Добавить в цитаты Настройки чтения

Страница 32 из 56

Я не знала, что ему возразить. Друг во всем был прав. Ребенок Романа не нужен никому, кроме своих родителей, то есть никому, кроме меня… Боже! Не могу осознать, не могу принять то, что во мне растет жизнь. Казалось, это происходит не со мной, а с кем-то другим, с какой-то другой девушкой. Ребенок… Я стану мамой? Эта мысль не испугала, а, напротив, подарила теплую искру, зажегшуюся в испепеленной болью душе. Насмешка судьбы! Я думала, что умираю, а оказалось, что во мне жизни больше, чем когда-либо. Роман умер, но через меня, через нашего ребенка он живет.

Я воскресла из пепла, как феникс.
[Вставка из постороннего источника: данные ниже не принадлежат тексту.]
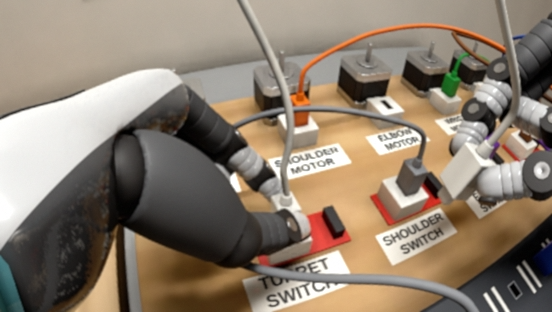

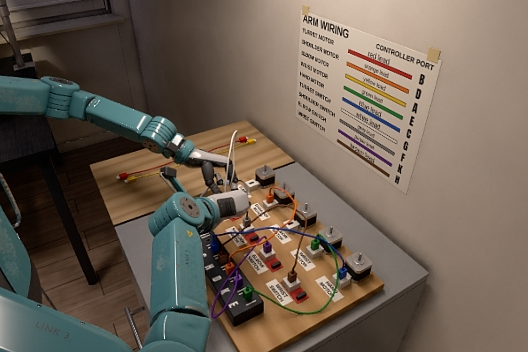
Истлевшая душа вдруг начала покрываться живой оболочкой. Я вновь начала чувствовать, перестала ощущать себя живым трупом, по нелепой случайности оставшимся среди живых. Душа болела, но…уже не так безнадежно. Я чувствовала: рана затянется. Не до конца, конечно, но будет не так больно. Наш с Романом ребенок вдохнул в меня жизнь.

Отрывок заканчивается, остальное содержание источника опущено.